There is a problem though. These days there are too few of those boda fide testimonies. And most concerning, there is an oversupply of Have-Too's. People who play by the rules, attend college, rack up ungodly amounts of debt, who were promised by the Elite: "behave well and you will be rewarded" who are quite simply getting the shaft. It's actually worse than this: there's an even bigger oversupply of Dunning-Kruger Have-Too's who don't know they don't know but think they legitimately have a shot deserve a spot in the Elite (because they follow @TheRoaringKittie).    

Social Media destroying society. Exhibit #1 (you still have to admire the comedic talent?)
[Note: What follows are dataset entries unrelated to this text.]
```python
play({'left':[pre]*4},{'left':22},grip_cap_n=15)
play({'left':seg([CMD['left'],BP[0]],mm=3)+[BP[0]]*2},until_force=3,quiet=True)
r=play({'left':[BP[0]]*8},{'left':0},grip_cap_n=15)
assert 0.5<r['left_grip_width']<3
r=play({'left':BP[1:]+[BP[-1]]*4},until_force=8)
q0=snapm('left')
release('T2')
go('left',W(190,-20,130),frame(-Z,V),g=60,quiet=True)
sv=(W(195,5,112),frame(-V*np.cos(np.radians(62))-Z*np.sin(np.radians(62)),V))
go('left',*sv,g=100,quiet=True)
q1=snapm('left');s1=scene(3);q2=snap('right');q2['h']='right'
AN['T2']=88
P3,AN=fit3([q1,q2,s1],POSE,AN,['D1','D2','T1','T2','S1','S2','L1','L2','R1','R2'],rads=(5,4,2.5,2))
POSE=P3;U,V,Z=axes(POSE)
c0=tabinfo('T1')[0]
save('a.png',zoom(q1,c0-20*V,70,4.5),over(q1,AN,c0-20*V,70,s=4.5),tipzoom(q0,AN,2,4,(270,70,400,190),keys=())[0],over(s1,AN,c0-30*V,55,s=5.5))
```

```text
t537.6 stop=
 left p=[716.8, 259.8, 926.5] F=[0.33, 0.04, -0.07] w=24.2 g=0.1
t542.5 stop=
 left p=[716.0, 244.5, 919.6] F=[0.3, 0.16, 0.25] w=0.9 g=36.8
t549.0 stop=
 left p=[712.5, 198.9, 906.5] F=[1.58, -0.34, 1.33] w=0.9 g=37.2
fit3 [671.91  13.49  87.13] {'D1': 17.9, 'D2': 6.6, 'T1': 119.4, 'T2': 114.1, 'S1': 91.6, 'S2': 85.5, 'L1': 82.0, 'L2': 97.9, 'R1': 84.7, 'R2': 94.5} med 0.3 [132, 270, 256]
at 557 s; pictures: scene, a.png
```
There is an implicit Elite dilution in the act of anointing Have-Too's into newly minted Have's. The Elite knows this, and they don't want to overdo it. But do it too little, and you have a social ticking time bomb. Therein lies the Elite's dilemma. These days, they can't dilute their ranks fast enough even if they wanted to (newsflash: they don't). The line of Have-Too's at the entrance of the Have's hot nightclub extends around the block several times over, and all have their shiny diplomas entry tickets, legitimately demanding be let in. What's worse is that behind them comes an angry mob of revelers 10X bigger ordering the bouncer to let them in too, armed with a screenshot of a Tweet of Chamath that convinced them they are the righteous successor of the rotten Elite that's historically kept them out of the party. 

Elites are scared. The Barbarians are (literally) at the gates, and they want heads on spikes. Which is why they're in appeasement mode: The Business RoundTable and its declaration of the advent of "stakeholder capitalism". The Fed's 180-turn in Jackson Hole elevating full employment as a primary goal of theirs --inflation be damned.  The first round of stimmies. The second round of stimmies. The third round of stimmies. The newly proposed entitlement act infrastructure act.
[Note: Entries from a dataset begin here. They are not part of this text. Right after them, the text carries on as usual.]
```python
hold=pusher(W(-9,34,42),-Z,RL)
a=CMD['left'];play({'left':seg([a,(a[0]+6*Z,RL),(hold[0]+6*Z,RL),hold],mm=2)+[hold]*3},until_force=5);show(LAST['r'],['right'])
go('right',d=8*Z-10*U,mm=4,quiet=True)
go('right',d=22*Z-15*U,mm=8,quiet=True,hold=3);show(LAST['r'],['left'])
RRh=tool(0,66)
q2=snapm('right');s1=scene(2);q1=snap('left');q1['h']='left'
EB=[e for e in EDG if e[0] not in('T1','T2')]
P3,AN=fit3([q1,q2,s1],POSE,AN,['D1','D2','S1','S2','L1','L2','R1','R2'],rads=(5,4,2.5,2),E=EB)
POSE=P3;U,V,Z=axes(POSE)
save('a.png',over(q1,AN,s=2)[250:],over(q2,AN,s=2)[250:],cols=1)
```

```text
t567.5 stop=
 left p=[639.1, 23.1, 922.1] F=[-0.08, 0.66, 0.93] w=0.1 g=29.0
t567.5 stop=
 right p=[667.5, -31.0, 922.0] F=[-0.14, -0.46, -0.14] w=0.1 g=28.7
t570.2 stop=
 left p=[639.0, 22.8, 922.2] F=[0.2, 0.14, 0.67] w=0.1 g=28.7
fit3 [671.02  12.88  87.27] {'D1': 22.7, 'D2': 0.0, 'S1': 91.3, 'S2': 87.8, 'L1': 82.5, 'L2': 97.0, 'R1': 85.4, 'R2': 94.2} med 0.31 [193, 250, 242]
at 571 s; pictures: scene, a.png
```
The left-leaning social contract established with the New Deal and subsequent sets of policy choices was itself a panicked response to the collapse brought about by the Depression and the World Wars. It breathed life to a period of relative economic stability, where the Have-Too's of the time had a somewhat decent shot at becoming part of the Elite --until the model exhausted itself in the 70's with inflation and the Reagan revolution rebuilt the narrative that lured the Have-Too's of the time --"greed is good". Now that model is finally unraveling (yes, pushed by the pandemic), and we're witnessing (in real time) another realignment in the way the Elite reasserts itself as the proverbial anointer of new recruits. The Elite is reconstructing the narrative it intends to employ for the foreseeable future. 

What it is, I still don't know, but it'd better be something better than 

"all you need to make it is a stimmie, a Coinbase account and to come up with the most asinine name for your own Shitcoin"

Because, if it is, we're in deep trouble.